The evidentiary onus is not satisfied here insofar as there is no evidence that the companies cannot meet their business expenses other than through the provision of working capital from the Trust. Accordingly I am not prepared to order the variation or discharge of the freezing orders based on the assertion that the funds are needed to meet the expenses of other entities. The defendants have not shown that those other entities have no access to funds other than those covered by the injunction to which they can resort to meet the expenses in question.

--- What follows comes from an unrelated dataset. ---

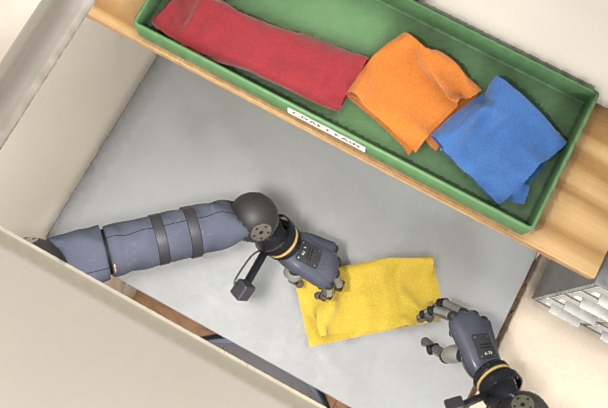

F. Undertaking as to Damages
It was contended that the undertaking as to damages was inadequate because E-Fullfillment has no substantial paid up capital or assets and does not carry on any business. However, financial accounts for the plaintiff as at 30 June 2008 show that it had net assets of $5.4 million, comprised principally of a loan of $3.5 million and profit before income tax of $1.56 million, derived substantially from trust distributions. There is no material before the Court to indicate that the recoverability of the loan is doubtful or that the company will not continue to have a substantial source of income from trust distributions.
I am not persuaded that there is good reason to think that the plaintiff may not have funds to meet the undertaking as to damages.

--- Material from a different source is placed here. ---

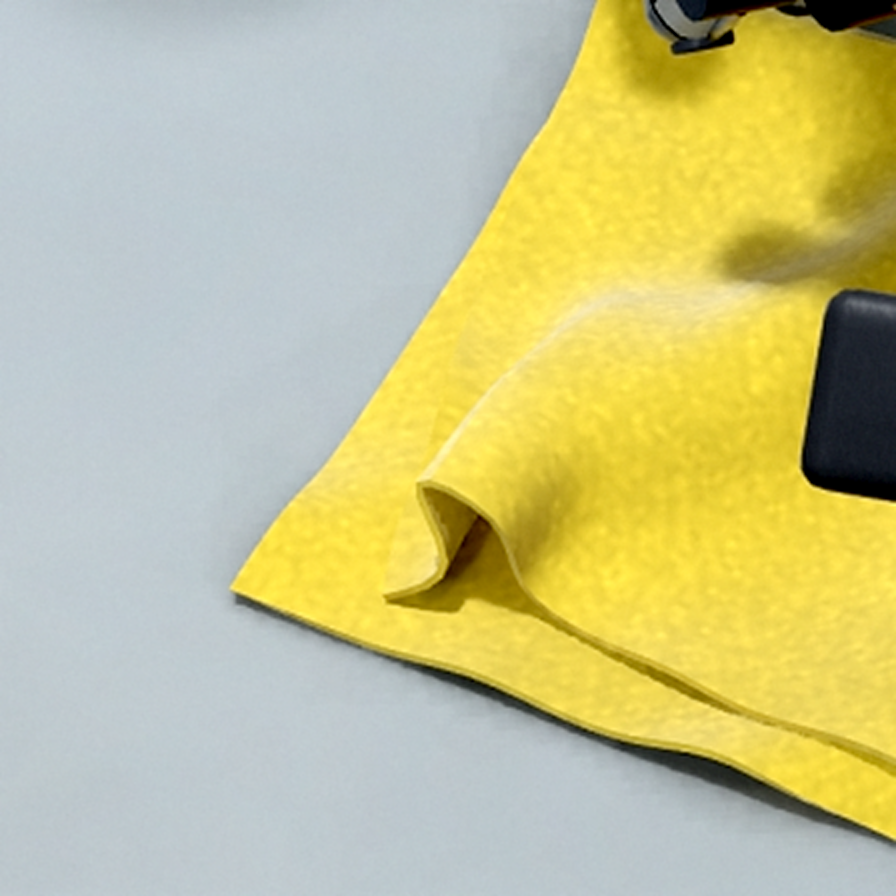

G. Non-disclosure and Unclean Hands
It was contended that the failure of the plaintiff to make full and frank disclosure to the Court of all material facts on the ex parte application was a ground upon which the subsequent orders, made in the inter partes hearing on the fresh application, should be discharged. It is unnecessary to consider in this application whether there was material non-disclosure on the ex parte application. The orders which the defendants seek to discharge were made on a fresh application that was inter partes.
A failure in the duty of disclosure of material facts is a basis upon which an ex parte order may be set aside. Invariably that is the consequence. It does not mean that a party is barred from making a fresh application or, where a fresh application is made, that the Court should not grant the application because of the previous conduct. The consequence of a Court setting aside the original order because of material non disclosure means that a party on a fresh application does not have the benefit of the previous decision. It is necessary to satisfy the Court on the basis of the material in the fresh application that the injunctive relief that is sought should be granted.

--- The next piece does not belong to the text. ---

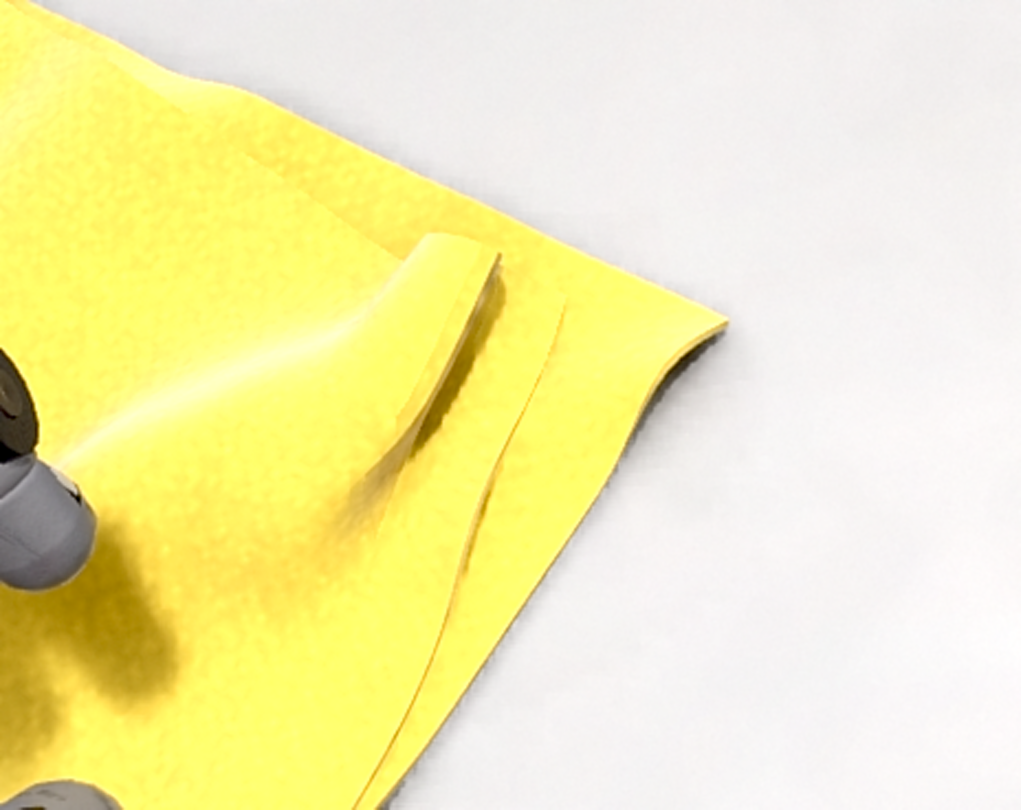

For the reasons set out above, I have concluded that there is a proper basis for the freezing orders based on the material made in the fresh application.
H. Legal Costs
The defendants seek a variation of the freezing orders to enable the payment of their “reasonable legal expenses”.[18] The terms of the freezing orders give access to the defendants to the funds in the accounts that are frozen to pay their reasonable legal expenses up to and including a combined total of $400,000 for the E-Fulfillment and Allomak proceedings. The defendants have already incurred legal costs in excess of $400,000 and anticipate incurring a further $1 million in preparation for the trial of these proceedings.
[18]Supreme Court of Victoria, Practice Note No. 3 of 2006, [12(b)].
The terms of the freezing orders should be such as to ensure that the defendants have access to sufficient assets to be able to meet their reasonable legal expenses. The evidence before me however falls short of justifying the need for a variation, based as it is on general statements by Mr Rubin about the need to resort to the frozen accounts to meet legal costs. In the circumstances, it is appropriate that the defendants have the further opportunity to put more evidence before the Court to support the relaxation of this exception to the freezing orders.
Conclusion
Accordingly the summons is dismissed but the defendants will be afforded the further opportunity to justify a variation of the orders with respect to payment of their reasonable legal expenses.